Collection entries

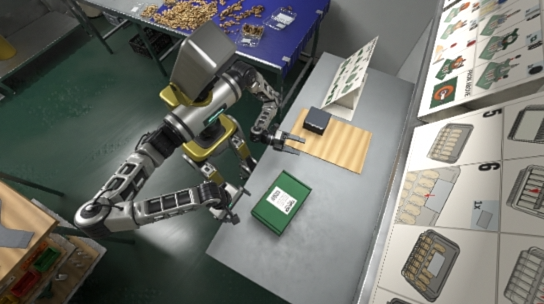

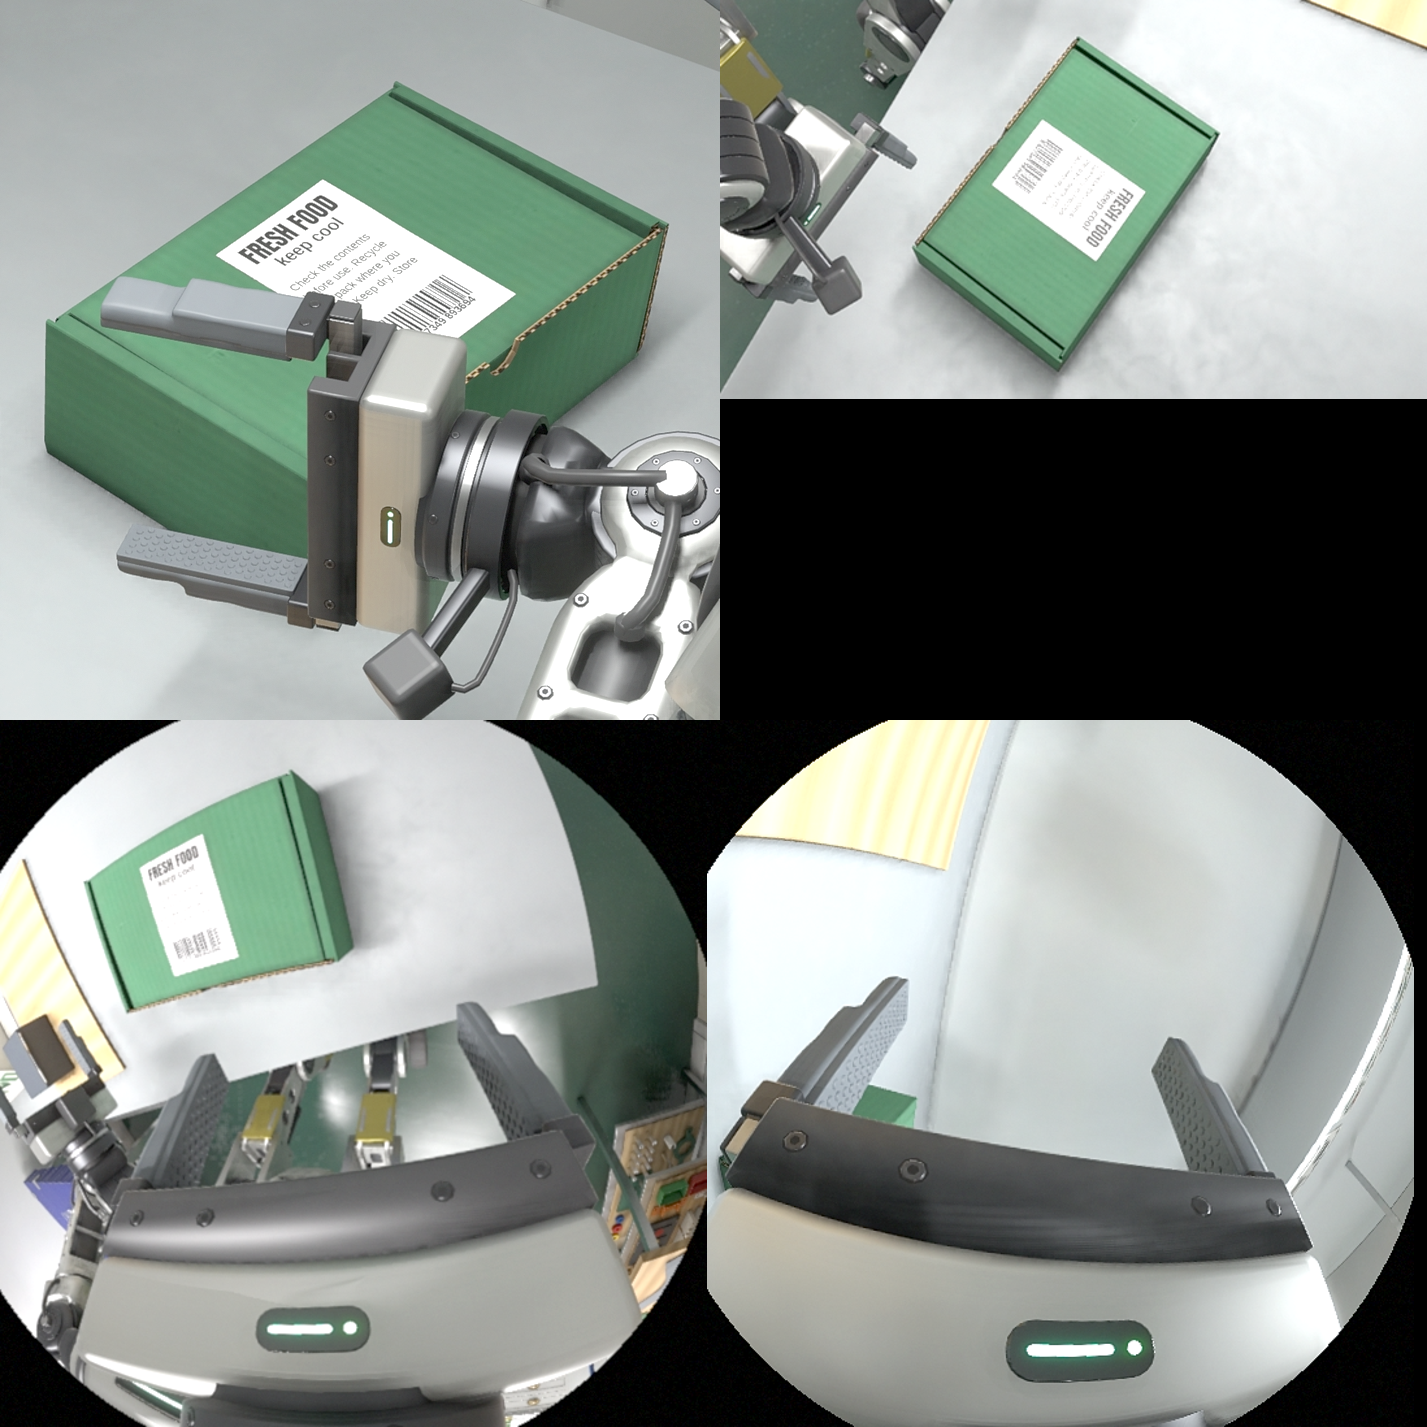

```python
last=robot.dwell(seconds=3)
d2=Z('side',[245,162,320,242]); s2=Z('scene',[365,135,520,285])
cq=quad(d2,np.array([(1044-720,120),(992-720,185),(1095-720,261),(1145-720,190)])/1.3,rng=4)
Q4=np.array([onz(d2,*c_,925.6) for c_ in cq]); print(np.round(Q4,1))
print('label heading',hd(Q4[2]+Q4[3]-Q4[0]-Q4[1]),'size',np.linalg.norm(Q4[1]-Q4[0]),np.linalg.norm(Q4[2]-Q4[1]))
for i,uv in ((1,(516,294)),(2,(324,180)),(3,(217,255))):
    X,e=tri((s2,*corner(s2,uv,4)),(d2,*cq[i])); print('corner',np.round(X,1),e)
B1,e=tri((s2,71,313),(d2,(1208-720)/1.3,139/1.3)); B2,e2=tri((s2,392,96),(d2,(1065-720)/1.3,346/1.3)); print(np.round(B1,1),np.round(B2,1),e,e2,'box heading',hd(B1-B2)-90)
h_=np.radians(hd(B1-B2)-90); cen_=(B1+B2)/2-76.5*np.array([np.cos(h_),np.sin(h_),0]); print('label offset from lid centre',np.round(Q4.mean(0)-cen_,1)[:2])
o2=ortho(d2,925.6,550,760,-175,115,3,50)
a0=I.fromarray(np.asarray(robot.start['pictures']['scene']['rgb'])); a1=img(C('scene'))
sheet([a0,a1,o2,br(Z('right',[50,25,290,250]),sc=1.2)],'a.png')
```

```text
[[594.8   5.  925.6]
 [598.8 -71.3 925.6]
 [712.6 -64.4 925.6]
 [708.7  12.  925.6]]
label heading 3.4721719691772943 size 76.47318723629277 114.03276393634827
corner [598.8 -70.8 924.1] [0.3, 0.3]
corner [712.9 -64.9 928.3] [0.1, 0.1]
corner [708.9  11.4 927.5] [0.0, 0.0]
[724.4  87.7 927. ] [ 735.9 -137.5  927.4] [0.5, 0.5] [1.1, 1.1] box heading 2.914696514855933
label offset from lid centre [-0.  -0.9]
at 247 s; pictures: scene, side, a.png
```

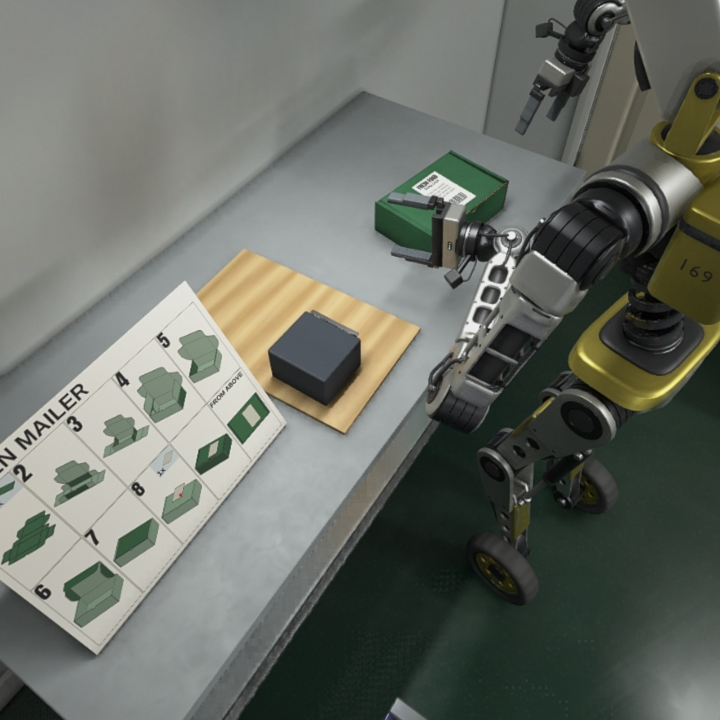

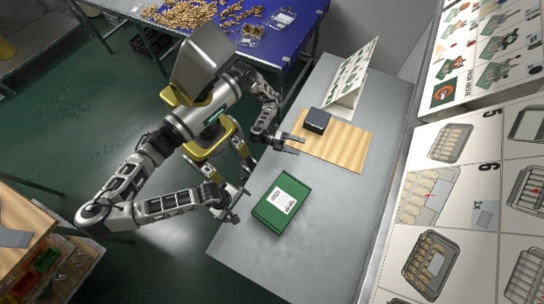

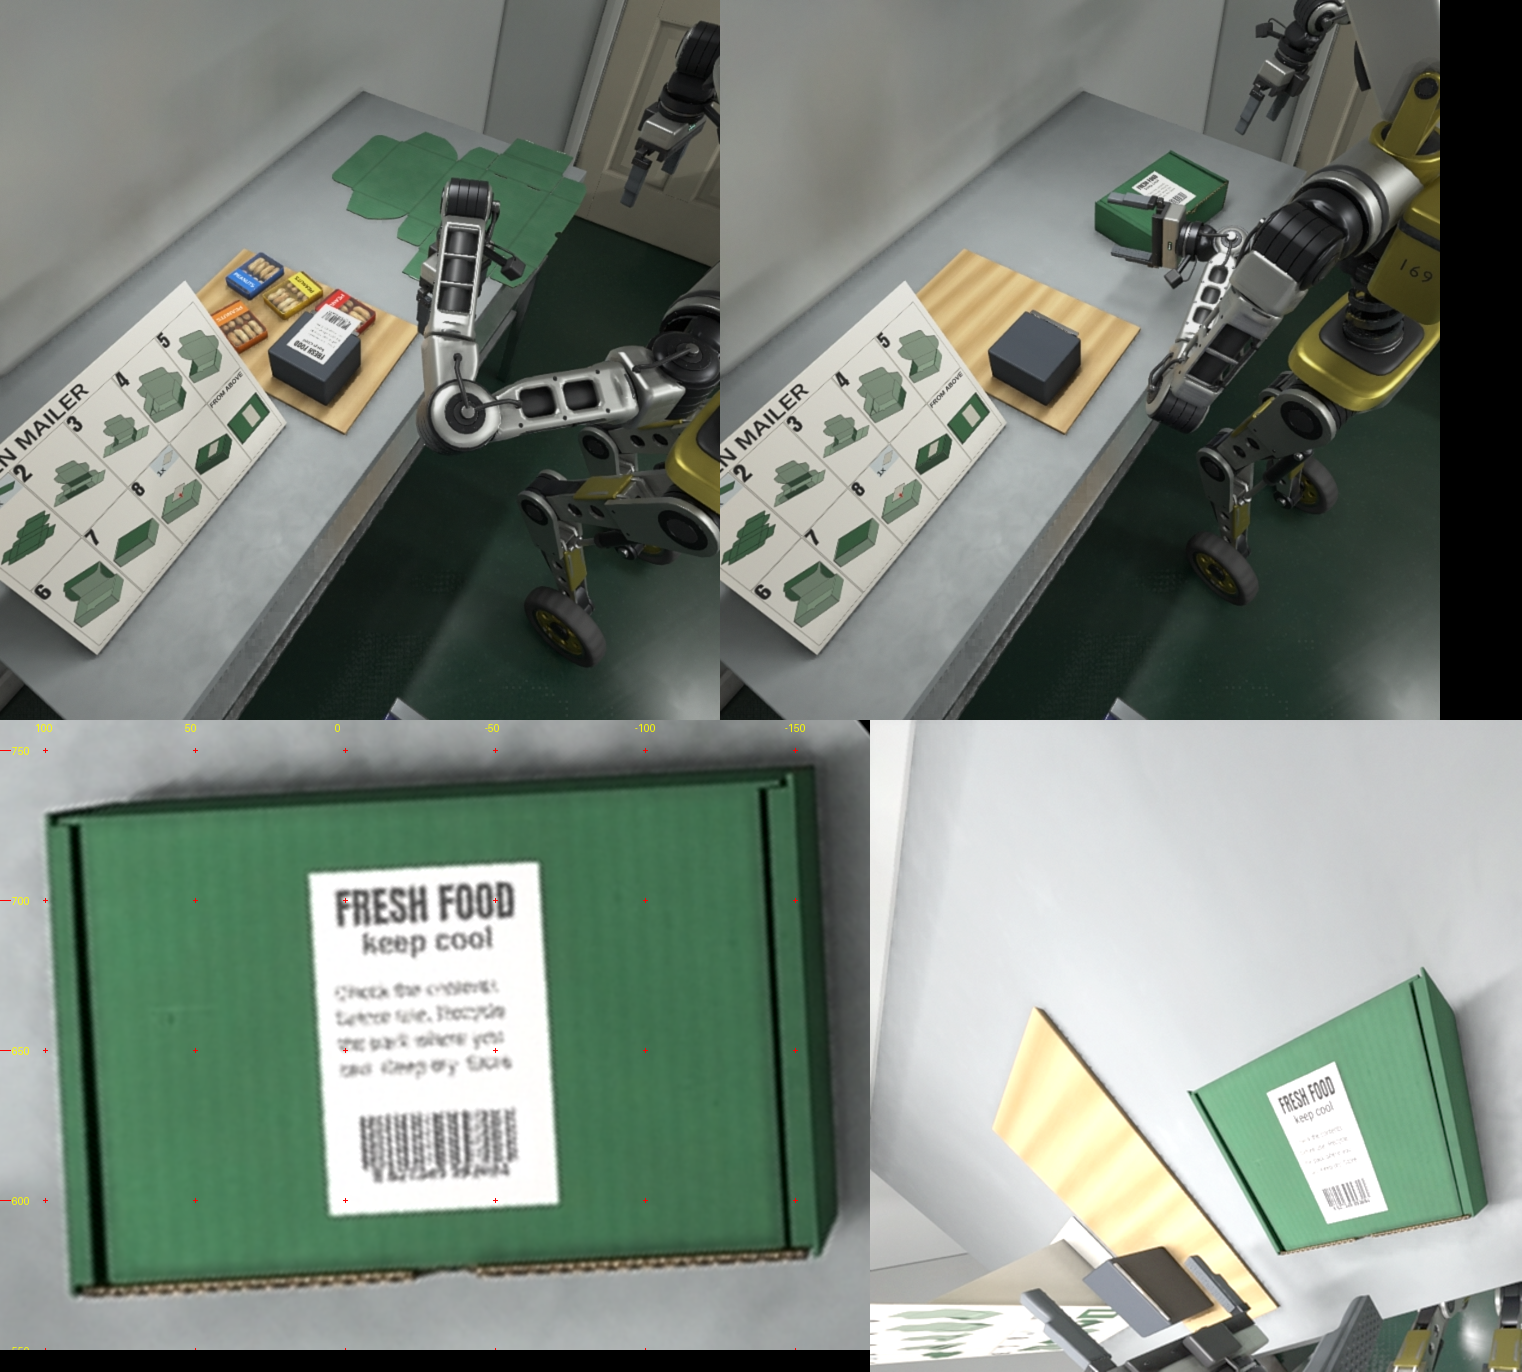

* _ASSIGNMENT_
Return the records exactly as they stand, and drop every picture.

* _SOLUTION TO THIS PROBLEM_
```python
last=robot.dwell(seconds=3)
d2=Z('side',[245,162,320,242]); s2=Z('scene',[365,135,520,285])
cq=quad(d2,np.array([(1044-720,120),(992-720,185),(1095-720,261),(1145-720,190)])/1.3,rng=4)
Q4=np.array([onz(d2,*c_,925.6) for c_ in cq]); print(np.round(Q4,1))
print('label heading',hd(Q4[2]+Q4[3]-Q4[0]-Q4[1]),'size',np.linalg.norm(Q4[1]-Q4[0]),np.linalg.norm(Q4[2]-Q4[1]))
for i,uv in ((1,(516,294)),(2,(324,180)),(3,(217,255))):
    X,e=tri((s2,*corner(s2,uv,4)),(d2,*cq[i])); print('corner',np.round(X,1),e)
B1,e=tri((s2,71,313),(d2,(1208-720)/1.3,139/1.3)); B2,e2=tri((s2,392,96),(d2,(1065-720)/1.3,346/1.3)); print(np.round(B1,1),np.round(B2,1),e,e2,'box heading',hd(B1-B2)-90)
h_=np.radians(hd(B1-B2)-90); cen_=(B1+B2)/2-76.5*np.array([np.cos(h_),np.sin(h_),0]); print('label offset from lid centre',np.round(Q4.mean(0)-cen_,1)[:2])
o2=ortho(d2,925.6,550,760,-175,115,3,50)
a0=I.fromarray(np.asarray(robot.start['pictures']['scene']['rgb'])); a1=img(C('scene'))
sheet([a0,a1,o2,br(Z('right',[50,25,290,250]),sc=1.2)],'a.png')
```

```text
[[594.8   5.  925.6]
 [598.8 -71.3 925.6]
 [712.6 -64.4 925.6]
 [708.7  12.  925.6]]
label heading 3.4721719691772943 size 76.47318723629277 114.03276393634827
corner [598.8 -70.8 924.1] [0.3, 0.3]
corner [712.9 -64.9 928.3] [0.1, 0.1]
corner [708.9  11.4 927.5] [0.0, 0.0]
[724.4  87.7 927. ] [ 735.9 -137.5  927.4] [0.5, 0.5] [1.1, 1.1] box heading 2.914696514855933
label offset from lid centre [-0.  -0.9]
at 247 s; pictures: scene, side, a.png
```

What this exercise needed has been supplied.